Was working on my next project and for some unknown reason, during the main loop it will work perfectly on 1st round, but then always crashed with this strange "EXC_BAD_ACCESS" error which I never seen before. Sometimes it shows this screen full of assembly languages as shown below.
Sometimes it's like this:
Tried lots of different things, like restructuring the classes, moving methods up and down the hierarchy, add lots of NSLog and checking object allocation/deallocation, check for memory leak in Instruments...etc.

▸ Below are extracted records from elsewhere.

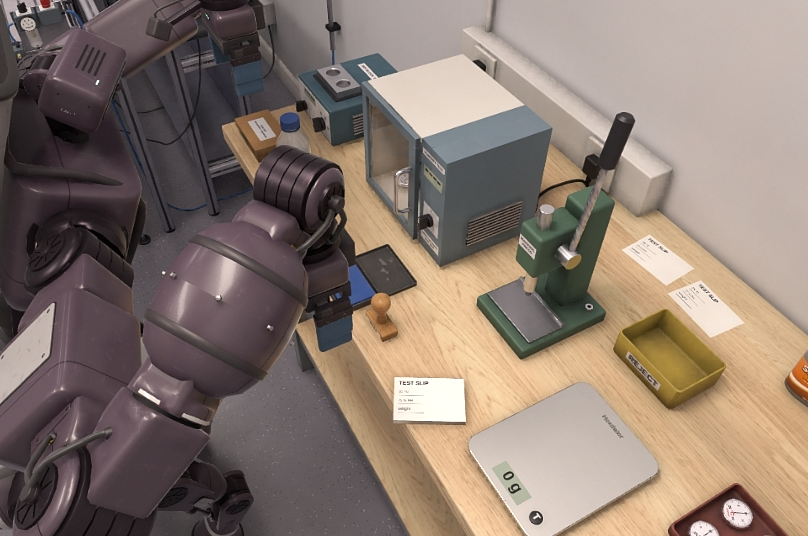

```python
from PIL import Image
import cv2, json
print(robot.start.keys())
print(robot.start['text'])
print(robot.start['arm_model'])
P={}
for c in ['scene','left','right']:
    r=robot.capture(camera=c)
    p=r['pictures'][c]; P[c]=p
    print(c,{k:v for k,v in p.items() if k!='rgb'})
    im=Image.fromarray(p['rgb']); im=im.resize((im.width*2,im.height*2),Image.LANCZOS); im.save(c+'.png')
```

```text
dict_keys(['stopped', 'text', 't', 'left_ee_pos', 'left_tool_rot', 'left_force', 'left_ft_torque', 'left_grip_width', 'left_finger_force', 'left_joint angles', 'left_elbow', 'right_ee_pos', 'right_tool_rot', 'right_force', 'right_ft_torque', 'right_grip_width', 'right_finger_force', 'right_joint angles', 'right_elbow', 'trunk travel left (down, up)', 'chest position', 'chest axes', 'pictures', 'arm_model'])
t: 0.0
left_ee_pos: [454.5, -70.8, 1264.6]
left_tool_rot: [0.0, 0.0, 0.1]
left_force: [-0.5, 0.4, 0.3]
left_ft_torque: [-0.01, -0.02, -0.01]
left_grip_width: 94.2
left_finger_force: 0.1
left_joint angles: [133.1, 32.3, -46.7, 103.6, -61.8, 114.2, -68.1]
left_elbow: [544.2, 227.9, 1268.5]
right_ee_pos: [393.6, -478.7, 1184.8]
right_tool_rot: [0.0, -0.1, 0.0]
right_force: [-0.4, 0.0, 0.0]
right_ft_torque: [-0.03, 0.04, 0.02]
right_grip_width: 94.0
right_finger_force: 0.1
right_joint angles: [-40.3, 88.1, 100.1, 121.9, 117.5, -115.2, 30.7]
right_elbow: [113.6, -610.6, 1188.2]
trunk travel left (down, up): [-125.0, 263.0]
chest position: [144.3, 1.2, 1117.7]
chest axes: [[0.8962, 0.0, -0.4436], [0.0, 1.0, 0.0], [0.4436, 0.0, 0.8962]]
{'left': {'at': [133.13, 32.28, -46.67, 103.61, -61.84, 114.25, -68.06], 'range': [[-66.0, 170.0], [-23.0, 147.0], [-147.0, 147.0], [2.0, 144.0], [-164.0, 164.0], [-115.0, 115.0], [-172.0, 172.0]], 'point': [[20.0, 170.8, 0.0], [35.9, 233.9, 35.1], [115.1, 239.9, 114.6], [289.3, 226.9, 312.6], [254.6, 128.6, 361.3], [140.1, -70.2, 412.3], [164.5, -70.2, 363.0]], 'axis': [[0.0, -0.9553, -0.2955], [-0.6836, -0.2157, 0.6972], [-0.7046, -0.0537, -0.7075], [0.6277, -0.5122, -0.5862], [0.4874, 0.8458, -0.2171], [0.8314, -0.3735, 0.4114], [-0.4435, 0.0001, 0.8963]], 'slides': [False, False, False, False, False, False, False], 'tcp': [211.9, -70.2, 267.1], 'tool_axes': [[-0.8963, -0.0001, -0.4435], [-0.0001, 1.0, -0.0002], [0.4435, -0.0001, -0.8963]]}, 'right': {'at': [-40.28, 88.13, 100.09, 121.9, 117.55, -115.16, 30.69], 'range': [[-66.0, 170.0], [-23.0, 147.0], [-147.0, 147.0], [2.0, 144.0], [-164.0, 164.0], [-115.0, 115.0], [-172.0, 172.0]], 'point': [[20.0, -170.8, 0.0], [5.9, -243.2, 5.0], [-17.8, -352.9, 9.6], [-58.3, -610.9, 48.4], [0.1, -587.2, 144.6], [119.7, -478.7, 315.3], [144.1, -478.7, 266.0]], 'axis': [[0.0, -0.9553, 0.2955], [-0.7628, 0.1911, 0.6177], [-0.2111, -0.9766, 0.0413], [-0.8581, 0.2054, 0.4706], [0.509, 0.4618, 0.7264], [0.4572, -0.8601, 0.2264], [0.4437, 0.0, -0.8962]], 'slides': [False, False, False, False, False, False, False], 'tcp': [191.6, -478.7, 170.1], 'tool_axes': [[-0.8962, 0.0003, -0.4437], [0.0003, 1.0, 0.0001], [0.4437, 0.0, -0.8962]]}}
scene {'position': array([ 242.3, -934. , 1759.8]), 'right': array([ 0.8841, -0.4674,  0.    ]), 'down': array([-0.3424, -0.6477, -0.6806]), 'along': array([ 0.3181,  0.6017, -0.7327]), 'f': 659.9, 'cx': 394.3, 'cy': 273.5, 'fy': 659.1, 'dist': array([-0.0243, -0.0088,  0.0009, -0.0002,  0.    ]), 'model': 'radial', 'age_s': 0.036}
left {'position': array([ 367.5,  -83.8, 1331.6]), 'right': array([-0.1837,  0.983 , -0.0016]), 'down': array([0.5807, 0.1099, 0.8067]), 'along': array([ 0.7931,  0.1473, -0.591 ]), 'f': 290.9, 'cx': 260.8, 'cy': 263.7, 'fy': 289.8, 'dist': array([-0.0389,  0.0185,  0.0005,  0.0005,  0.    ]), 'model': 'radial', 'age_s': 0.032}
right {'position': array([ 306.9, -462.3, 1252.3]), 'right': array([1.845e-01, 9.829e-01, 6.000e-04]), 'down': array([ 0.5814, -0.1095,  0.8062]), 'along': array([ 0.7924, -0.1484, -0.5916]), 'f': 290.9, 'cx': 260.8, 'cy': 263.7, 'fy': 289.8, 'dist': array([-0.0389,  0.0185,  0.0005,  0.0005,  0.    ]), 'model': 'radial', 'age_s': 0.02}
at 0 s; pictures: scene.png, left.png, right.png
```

Search on the net (see this one for example) and learned that the error is more about trying to call method of a object that's already deleted, not the memory leak. Have to use "Enable NSZombie detection" as shown below to check.
And I got it straight away!
After a while finally worked out that I was incorrectly doing something like this;
recordOfComputersMove = [recordOfComputersMove stringByAppendingFormat:@"%@%i",kStringSeparater,curEmptySpot];
which should actually be like this, adding the "retain" at the back fixed the problem.

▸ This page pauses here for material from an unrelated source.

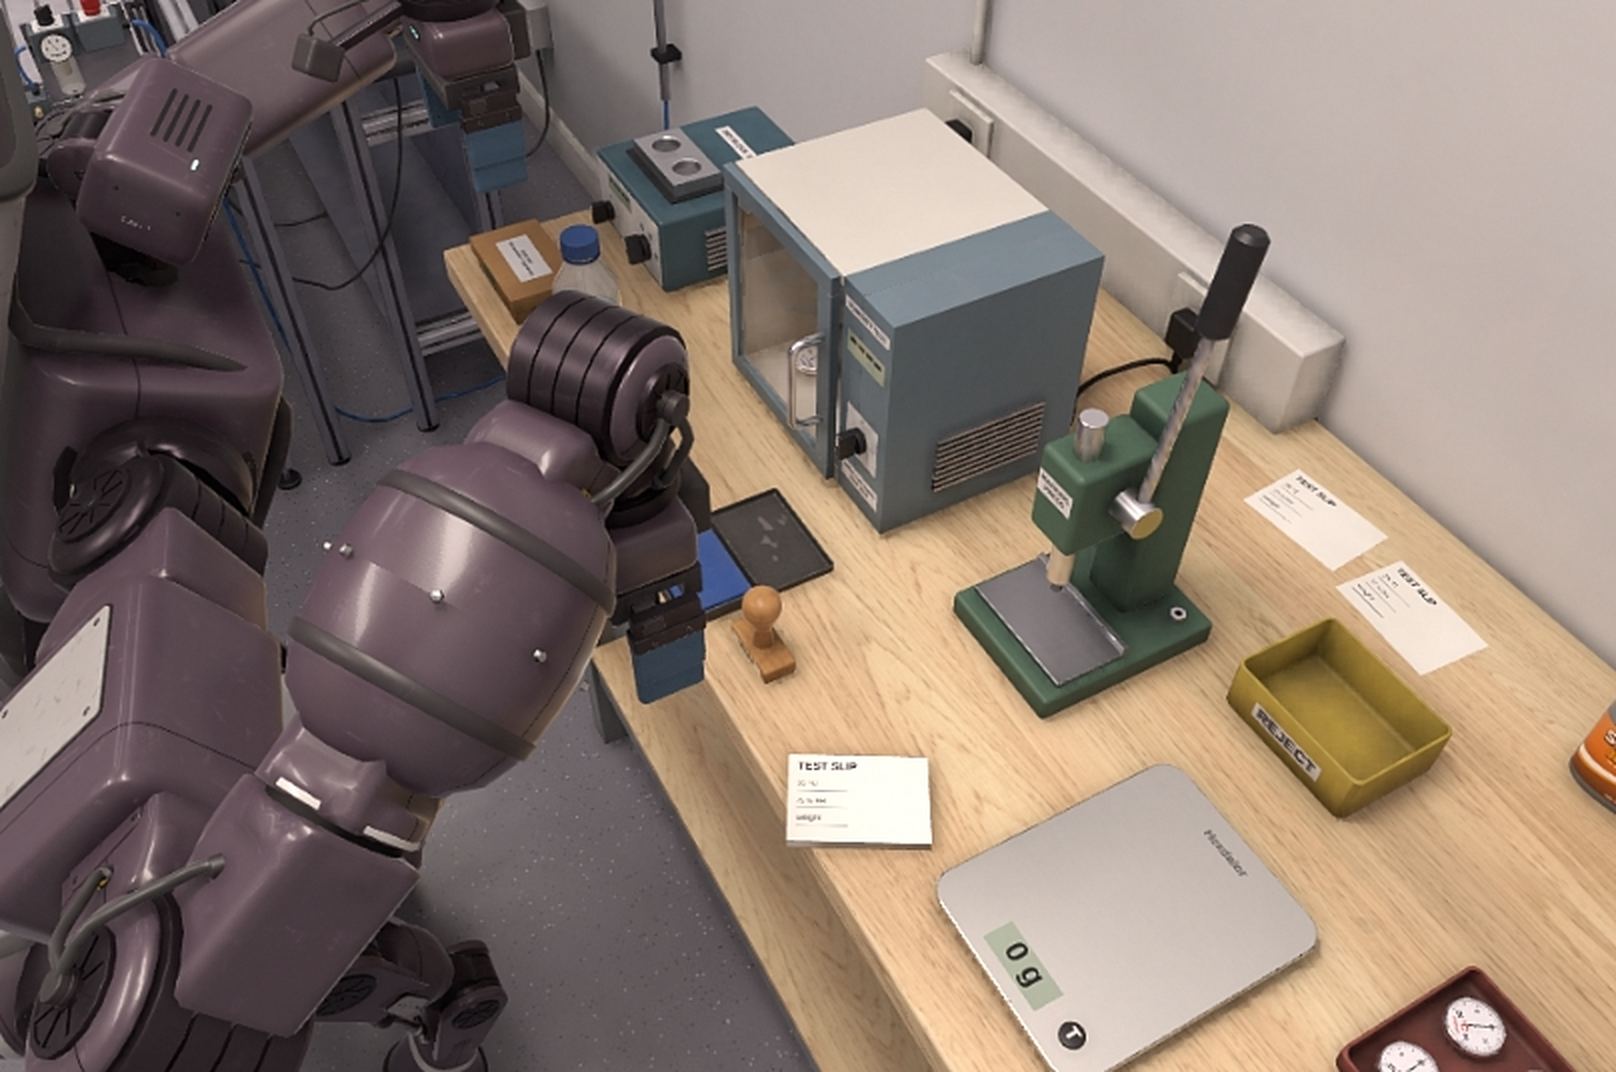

recordOfComputersMove = [[recordOfComputersMove stringByAppendingFormat:@"%@%i",kStringSeparater,curEmptySpot] retain];
while working on the issue, I also read a few articles talking about this thing called "Enable Guard Malloc" (see here and here), and it took me a while to find out how to do it in XCode 4 (see here) as shown below inside "Edit Scheme".
However I think I don't understand how to use it "properly" yet as after it's been enabled, all I can see is this message as shown below, saying "stack log" been created in this file. But when I tried to open that file, it's in some sort of special format which I can't find a proper reader/editor to interpret it into a readable way.
Well, I guess most important thing for me is to identify the problem and work out a fix. That "Guard Malloc" way is definitely a bit too advanced for my level I guess...
Yeah, feels good to learn new things every day!